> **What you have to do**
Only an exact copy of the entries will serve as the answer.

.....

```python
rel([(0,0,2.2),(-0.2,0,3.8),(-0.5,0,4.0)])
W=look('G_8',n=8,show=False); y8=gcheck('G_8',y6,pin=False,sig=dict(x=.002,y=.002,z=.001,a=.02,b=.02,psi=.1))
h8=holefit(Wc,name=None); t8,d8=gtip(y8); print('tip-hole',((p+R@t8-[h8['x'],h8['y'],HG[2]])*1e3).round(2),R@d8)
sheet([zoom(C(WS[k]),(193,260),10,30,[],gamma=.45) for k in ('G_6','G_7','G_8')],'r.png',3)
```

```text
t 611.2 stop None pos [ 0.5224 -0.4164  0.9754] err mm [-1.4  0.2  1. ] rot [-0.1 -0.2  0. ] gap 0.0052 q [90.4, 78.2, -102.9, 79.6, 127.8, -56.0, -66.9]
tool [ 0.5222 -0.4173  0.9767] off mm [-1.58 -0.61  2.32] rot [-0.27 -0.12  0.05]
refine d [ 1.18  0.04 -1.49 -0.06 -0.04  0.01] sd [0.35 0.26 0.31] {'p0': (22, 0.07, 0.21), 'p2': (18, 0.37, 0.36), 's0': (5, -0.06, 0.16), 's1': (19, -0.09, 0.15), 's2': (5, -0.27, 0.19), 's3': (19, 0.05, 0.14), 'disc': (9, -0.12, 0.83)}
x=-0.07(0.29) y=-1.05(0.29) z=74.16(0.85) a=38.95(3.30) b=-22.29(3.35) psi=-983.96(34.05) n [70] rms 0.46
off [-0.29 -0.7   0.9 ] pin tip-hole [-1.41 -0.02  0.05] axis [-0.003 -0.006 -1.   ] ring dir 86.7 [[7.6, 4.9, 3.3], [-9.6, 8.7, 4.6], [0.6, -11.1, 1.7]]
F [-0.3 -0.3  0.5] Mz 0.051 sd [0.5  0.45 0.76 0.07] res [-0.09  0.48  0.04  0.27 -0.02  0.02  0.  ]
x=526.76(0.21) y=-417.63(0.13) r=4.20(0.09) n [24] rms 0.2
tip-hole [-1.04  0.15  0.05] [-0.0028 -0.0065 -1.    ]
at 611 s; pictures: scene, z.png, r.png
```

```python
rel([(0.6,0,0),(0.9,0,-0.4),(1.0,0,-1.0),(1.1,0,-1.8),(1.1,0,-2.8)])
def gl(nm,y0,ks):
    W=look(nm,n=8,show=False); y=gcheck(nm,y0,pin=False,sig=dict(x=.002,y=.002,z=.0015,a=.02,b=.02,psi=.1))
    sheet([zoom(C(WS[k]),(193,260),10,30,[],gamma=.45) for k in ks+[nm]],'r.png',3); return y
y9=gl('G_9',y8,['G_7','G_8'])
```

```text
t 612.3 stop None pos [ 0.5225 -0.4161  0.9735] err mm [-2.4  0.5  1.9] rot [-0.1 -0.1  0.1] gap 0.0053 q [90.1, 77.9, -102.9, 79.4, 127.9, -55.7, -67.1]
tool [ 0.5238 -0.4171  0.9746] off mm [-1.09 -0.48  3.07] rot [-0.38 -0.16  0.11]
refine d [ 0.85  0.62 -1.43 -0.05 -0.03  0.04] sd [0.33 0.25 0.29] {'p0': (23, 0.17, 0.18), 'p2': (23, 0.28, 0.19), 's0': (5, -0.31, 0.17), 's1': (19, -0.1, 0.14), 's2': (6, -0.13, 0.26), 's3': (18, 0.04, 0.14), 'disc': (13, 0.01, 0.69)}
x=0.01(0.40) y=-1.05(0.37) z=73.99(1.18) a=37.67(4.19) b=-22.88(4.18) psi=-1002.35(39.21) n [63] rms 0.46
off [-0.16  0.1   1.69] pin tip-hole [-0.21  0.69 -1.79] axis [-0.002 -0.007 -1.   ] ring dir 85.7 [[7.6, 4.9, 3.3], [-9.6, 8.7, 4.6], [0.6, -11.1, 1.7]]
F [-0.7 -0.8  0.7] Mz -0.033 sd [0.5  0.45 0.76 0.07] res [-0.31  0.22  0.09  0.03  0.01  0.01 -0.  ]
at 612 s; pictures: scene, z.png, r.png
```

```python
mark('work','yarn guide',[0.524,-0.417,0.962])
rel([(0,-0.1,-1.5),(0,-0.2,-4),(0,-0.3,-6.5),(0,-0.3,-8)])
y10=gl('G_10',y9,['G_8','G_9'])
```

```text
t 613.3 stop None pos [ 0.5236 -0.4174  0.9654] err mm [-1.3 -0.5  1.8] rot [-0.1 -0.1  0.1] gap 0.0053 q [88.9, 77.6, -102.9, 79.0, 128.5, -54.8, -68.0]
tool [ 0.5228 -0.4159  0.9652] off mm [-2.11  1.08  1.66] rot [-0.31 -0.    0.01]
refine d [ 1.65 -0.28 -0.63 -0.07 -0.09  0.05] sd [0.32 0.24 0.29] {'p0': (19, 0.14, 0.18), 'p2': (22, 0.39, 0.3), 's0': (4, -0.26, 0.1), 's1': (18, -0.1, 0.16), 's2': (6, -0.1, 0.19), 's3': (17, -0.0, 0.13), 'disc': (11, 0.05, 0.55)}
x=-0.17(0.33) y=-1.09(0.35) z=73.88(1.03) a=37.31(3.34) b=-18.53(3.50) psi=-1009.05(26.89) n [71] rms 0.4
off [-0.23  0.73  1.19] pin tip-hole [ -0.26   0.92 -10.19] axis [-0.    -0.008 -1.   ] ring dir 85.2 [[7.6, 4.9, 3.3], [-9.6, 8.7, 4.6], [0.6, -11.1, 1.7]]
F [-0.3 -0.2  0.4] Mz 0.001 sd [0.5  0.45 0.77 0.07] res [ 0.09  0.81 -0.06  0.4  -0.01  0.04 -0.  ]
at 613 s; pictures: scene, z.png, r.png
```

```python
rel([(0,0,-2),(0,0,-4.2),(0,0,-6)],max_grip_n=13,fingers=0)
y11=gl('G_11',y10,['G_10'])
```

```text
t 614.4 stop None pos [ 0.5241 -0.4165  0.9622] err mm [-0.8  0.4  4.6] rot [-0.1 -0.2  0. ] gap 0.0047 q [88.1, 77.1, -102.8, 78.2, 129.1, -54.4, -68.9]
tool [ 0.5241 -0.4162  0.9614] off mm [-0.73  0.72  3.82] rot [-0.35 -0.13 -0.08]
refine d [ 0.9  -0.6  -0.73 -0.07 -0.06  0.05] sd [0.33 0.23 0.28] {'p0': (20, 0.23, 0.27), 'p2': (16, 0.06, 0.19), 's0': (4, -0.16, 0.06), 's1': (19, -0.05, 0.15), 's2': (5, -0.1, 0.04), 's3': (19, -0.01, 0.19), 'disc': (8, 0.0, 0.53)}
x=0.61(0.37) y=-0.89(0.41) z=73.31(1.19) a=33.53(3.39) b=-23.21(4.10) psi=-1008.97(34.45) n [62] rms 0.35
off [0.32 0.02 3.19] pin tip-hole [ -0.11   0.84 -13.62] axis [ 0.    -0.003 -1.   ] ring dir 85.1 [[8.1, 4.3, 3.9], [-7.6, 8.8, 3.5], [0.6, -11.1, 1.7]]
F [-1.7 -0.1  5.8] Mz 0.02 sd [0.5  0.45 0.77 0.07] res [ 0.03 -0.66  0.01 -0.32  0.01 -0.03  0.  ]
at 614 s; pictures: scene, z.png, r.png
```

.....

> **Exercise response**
```python
rel([(0,0,2.2),(-0.2,0,3.8),(-0.5,0,4.0)])
W=look('G_8',n=8,show=False); y8=gcheck('G_8',y6,pin=False,sig=dict(x=.002,y=.002,z=.001,a=.02,b=.02,psi=.1))
h8=holefit(Wc,name=None); t8,d8=gtip(y8); print('tip-hole',((p+R@t8-[h8['x'],h8['y'],HG[2]])*1e3).round(2),R@d8)
sheet([zoom(C(WS[k]),(193,260),10,30,[],gamma=.45) for k in ('G_6','G_7','G_8')],'r.png',3)
```

```text
t 611.2 stop None pos [ 0.5224 -0.4164  0.9754] err mm [-1.4  0.2  1. ] rot [-0.1 -0.2  0. ] gap 0.0052 q [90.4, 78.2, -102.9, 79.6, 127.8, -56.0, -66.9]
tool [ 0.5222 -0.4173  0.9767] off mm [-1.58 -0.61  2.32] rot [-0.27 -0.12  0.05]
refine d [ 1.18  0.04 -1.49 -0.06 -0.04  0.01] sd [0.35 0.26 0.31] {'p0': (22, 0.07, 0.21), 'p2': (18, 0.37, 0.36), 's0': (5, -0.06, 0.16), 's1': (19, -0.09, 0.15), 's2': (5, -0.27, 0.19), 's3': (19, 0.05, 0.14), 'disc': (9, -0.12, 0.83)}
x=-0.07(0.29) y=-1.05(0.29) z=74.16(0.85) a=38.95(3.30) b=-22.29(3.35) psi=-983.96(34.05) n [70] rms 0.46
off [-0.29 -0.7   0.9 ] pin tip-hole [-1.41 -0.02  0.05] axis [-0.003 -0.006 -1.   ] ring dir 86.7 [[7.6, 4.9, 3.3], [-9.6, 8.7, 4.6], [0.6, -11.1, 1.7]]
F [-0.3 -0.3  0.5] Mz 0.051 sd [0.5  0.45 0.76 0.07] res [-0.09  0.48  0.04  0.27 -0.02  0.02  0.  ]
x=526.76(0.21) y=-417.63(0.13) r=4.20(0.09) n [24] rms 0.2
tip-hole [-1.04  0.15  0.05] [-0.0028 -0.0065 -1.    ]
at 611 s; pictures: scene, z.png, r.png
```

```python
rel([(0.6,0,0),(0.9,0,-0.4),(1.0,0,-1.0),(1.1,0,-1.8),(1.1,0,-2.8)])
def gl(nm,y0,ks):
    W=look(nm,n=8,show=False); y=gcheck(nm,y0,pin=False,sig=dict(x=.002,y=.002,z=.0015,a=.02,b=.02,psi=.1))
    sheet([zoom(C(WS[k]),(193,260),10,30,[],gamma=.45) for k in ks+[nm]],'r.png',3); return y
y9=gl('G_9',y8,['G_7','G_8'])
```

```text
t 612.3 stop None pos [ 0.5225 -0.4161  0.9735] err mm [-2.4  0.5  1.9] rot [-0.1 -0.1  0.1] gap 0.0053 q [90.1, 77.9, -102.9, 79.4, 127.9, -55.7, -67.1]
tool [ 0.5238 -0.4171  0.9746] off mm [-1.09 -0.48  3.07] rot [-0.38 -0.16  0.11]
refine d [ 0.85  0.62 -1.43 -0.05 -0.03  0.04] sd [0.33 0.25 0.29] {'p0': (23, 0.17, 0.18), 'p2': (23, 0.28, 0.19), 's0': (5, -0.31, 0.17), 's1': (19, -0.1, 0.14), 's2': (6, -0.13, 0.26), 's3': (18, 0.04, 0.14), 'disc': (13, 0.01, 0.69)}
x=0.01(0.40) y=-1.05(0.37) z=73.99(1.18) a=37.67(4.19) b=-22.88(4.18) psi=-1002.35(39.21) n [63] rms 0.46
off [-0.16  0.1   1.69] pin tip-hole [-0.21  0.69 -1.79] axis [-0.002 -0.007 -1.   ] ring dir 85.7 [[7.6, 4.9, 3.3], [-9.6, 8.7, 4.6], [0.6, -11.1, 1.7]]
F [-0.7 -0.8  0.7] Mz -0.033 sd [0.5  0.45 0.76 0.07] res [-0.31  0.22  0.09  0.03  0.01  0.01 -0.  ]
at 612 s; pictures: scene, z.png, r.png
```

```python
mark('work','yarn guide',[0.524,-0.417,0.962])
rel([(0,-0.1,-1.5),(0,-0.2,-4),(0,-0.3,-6.5),(0,-0.3,-8)])
y10=gl('G_10',y9,['G_8','G_9'])
```

```text
t 613.3 stop None pos [ 0.5236 -0.4174  0.9654] err mm [-1.3 -0.5  1.8] rot [-0.1 -0.1  0.1] gap 0.0053 q [88.9, 77.6, -102.9, 79.0, 128.5, -54.8, -68.0]
tool [ 0.5228 -0.4159  0.9652] off mm [-2.11  1.08  1.66] rot [-0.31 -0.    0.01]
refine d [ 1.65 -0.28 -0.63 -0.07 -0.09  0.05] sd [0.32 0.24 0.29] {'p0': (19, 0.14, 0.18), 'p2': (22, 0.39, 0.3), 's0': (4, -0.26, 0.1), 's1': (18, -0.1, 0.16), 's2': (6, -0.1, 0.19), 's3': (17, -0.0, 0.13), 'disc': (11, 0.05, 0.55)}
x=-0.17(0.33) y=-1.09(0.35) z=73.88(1.03) a=37.31(3.34) b=-18.53(3.50) psi=-1009.05(26.89) n [71] rms 0.4
off [-0.23  0.73  1.19] pin tip-hole [ -0.26   0.92 -10.19] axis [-0.    -0.008 -1.   ] ring dir 85.2 [[7.6, 4.9, 3.3], [-9.6, 8.7, 4.6], [0.6, -11.1, 1.7]]
F [-0.3 -0.2  0.4] Mz 0.001 sd [0.5  0.45 0.77 0.07] res [ 0.09  0.81 -0.06  0.4  -0.01  0.04 -0.  ]
at 613 s; pictures: scene, z.png, r.png
```

```python
rel([(0,0,-2),(0,0,-4.2),(0,0,-6)],max_grip_n=13,fingers=0)
y11=gl('G_11',y10,['G_10'])
```

```text
t 614.4 stop None pos [ 0.5241 -0.4165  0.9622] err mm [-0.8  0.4  4.6] rot [-0.1 -0.2  0. ] gap 0.0047 q [88.1, 77.1, -102.8, 78.2, 129.1, -54.4, -68.9]
tool [ 0.5241 -0.4162  0.9614] off mm [-0.73  0.72  3.82] rot [-0.35 -0.13 -0.08]
refine d [ 0.9  -0.6  -0.73 -0.07 -0.06  0.05] sd [0.33 0.23 0.28] {'p0': (20, 0.23, 0.27), 'p2': (16, 0.06, 0.19), 's0': (4, -0.16, 0.06), 's1': (19, -0.05, 0.15), 's2': (5, -0.1, 0.04), 's3': (19, -0.01, 0.19), 'disc': (8, 0.0, 0.53)}
x=0.61(0.37) y=-0.89(0.41) z=73.31(1.19) a=33.53(3.39) b=-23.21(4.10) psi=-1008.97(34.45) n [62] rms 0.35
off [0.32 0.02 3.19] pin tip-hole [ -0.11   0.84 -13.62] axis [ 0.    -0.003 -1.   ] ring dir 85.1 [[8.1, 4.3, 3.9], [-7.6, 8.8, 3.5], [0.6, -11.1, 1.7]]
F [-1.7 -0.1  5.8] Mz 0.02 sd [0.5  0.45 0.77 0.07] res [ 0.03 -0.66  0.01 -0.32  0.01 -0.03  0.  ]
at 614 s; pictures: scene, z.png, r.png
```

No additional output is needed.